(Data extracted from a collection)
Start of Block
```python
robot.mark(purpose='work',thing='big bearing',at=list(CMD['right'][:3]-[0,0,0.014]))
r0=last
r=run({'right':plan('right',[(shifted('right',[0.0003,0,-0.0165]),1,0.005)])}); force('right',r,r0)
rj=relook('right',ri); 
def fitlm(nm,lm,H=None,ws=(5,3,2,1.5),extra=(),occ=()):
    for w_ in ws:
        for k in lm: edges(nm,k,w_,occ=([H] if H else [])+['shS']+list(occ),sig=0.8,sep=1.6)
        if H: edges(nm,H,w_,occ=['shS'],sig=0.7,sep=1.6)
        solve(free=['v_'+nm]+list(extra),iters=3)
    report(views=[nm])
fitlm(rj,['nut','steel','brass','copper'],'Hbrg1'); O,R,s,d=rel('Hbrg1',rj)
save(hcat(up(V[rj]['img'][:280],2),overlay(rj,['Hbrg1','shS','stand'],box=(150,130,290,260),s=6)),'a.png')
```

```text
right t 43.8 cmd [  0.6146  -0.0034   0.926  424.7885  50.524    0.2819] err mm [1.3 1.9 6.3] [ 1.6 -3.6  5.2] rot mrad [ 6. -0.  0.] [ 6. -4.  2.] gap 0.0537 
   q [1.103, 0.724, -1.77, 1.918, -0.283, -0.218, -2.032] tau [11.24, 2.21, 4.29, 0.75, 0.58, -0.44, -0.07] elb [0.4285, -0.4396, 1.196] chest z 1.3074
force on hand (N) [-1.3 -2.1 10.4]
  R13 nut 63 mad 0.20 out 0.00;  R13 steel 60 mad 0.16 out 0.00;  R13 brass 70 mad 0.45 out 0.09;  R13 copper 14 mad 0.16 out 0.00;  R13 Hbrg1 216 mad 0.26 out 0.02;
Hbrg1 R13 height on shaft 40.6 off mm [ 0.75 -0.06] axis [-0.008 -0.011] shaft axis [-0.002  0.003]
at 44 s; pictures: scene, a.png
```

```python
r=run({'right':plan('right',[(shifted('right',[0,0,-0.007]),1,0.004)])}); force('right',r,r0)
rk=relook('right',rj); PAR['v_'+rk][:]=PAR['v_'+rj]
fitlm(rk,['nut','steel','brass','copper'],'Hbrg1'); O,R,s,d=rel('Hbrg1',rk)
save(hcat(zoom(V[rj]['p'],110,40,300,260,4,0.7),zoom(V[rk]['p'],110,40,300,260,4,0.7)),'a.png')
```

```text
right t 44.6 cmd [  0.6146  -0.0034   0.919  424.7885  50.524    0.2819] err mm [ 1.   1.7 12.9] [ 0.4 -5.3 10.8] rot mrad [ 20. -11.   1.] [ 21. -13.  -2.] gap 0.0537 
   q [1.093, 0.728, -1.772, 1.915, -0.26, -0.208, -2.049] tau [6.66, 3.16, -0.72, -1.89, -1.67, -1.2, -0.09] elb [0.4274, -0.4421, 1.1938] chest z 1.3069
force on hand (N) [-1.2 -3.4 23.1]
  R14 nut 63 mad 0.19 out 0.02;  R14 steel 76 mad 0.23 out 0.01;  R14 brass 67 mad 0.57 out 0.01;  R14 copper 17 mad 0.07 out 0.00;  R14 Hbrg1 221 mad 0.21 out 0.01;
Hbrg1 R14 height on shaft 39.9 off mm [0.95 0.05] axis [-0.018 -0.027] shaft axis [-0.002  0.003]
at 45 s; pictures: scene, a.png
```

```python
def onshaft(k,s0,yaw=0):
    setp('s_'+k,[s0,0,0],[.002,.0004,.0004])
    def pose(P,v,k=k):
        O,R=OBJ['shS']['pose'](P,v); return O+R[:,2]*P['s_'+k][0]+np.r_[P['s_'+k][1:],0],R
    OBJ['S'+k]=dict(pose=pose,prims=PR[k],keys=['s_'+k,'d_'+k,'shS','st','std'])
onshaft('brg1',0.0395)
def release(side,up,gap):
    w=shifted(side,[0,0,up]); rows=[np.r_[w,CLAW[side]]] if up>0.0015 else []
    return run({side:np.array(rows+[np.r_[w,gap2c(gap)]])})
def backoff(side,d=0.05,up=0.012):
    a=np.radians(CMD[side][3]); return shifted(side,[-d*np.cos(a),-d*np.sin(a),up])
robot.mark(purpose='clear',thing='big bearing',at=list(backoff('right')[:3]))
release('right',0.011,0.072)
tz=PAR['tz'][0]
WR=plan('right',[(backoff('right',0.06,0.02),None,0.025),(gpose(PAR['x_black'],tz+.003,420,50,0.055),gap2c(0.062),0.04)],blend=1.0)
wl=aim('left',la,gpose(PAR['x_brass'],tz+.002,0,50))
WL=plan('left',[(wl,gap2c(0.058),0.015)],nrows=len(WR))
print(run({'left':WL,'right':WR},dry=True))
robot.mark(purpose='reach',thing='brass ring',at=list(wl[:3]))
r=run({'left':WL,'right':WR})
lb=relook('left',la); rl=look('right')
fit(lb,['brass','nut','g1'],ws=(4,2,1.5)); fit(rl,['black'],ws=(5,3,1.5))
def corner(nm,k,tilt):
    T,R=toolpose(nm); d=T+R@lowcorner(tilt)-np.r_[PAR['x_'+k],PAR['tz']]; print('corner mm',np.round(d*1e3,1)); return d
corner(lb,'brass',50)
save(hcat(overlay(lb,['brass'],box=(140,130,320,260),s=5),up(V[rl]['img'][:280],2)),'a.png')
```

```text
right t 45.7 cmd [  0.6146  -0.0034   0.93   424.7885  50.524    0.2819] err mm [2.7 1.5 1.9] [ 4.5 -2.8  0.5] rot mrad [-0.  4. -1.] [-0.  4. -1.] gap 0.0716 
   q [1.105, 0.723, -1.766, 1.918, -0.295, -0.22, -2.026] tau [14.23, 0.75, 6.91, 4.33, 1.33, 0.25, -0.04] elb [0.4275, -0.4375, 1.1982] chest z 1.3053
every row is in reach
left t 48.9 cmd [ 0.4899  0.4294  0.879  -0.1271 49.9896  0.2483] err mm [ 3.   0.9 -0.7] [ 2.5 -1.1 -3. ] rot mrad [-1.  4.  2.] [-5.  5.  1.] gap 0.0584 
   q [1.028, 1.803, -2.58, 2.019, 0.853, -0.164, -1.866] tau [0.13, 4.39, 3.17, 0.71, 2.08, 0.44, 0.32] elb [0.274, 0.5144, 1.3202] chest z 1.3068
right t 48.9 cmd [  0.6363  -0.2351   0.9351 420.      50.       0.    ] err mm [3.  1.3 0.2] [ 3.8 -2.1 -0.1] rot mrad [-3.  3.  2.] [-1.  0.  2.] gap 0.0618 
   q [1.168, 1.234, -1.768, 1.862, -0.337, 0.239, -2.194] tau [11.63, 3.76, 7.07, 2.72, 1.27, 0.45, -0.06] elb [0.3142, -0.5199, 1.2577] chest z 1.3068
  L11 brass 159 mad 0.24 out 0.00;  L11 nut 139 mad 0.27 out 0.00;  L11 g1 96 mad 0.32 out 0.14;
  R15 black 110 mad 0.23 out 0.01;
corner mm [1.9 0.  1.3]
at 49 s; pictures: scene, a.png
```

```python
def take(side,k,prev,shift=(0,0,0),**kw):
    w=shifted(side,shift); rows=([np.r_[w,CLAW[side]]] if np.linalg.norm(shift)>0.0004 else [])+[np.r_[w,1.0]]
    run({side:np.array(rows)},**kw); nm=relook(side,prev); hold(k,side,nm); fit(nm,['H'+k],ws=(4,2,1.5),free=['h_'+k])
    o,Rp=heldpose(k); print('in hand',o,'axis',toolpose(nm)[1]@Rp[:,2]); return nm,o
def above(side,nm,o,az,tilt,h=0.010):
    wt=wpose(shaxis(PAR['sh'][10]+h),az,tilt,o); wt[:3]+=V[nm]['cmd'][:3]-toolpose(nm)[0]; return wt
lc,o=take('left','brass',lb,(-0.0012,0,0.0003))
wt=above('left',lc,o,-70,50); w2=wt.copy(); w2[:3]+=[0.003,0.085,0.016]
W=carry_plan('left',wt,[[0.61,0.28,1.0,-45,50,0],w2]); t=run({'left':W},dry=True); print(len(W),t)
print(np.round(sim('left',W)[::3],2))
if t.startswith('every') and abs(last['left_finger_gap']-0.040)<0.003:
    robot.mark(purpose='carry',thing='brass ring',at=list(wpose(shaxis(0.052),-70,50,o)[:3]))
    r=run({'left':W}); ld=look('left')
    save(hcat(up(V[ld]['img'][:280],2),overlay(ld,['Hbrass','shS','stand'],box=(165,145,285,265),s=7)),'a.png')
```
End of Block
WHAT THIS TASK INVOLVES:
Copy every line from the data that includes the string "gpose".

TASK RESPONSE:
WR=plan('right',[(backoff('right',0.06,0.02),None,0.025),(gpose(PAR['x_black'],tz+.003,420,50,0.055),gap2c(0.062),0.04)],blend=1.0)
wl=aim('left',la,gpose(PAR['x_brass'],tz+.002,0,50))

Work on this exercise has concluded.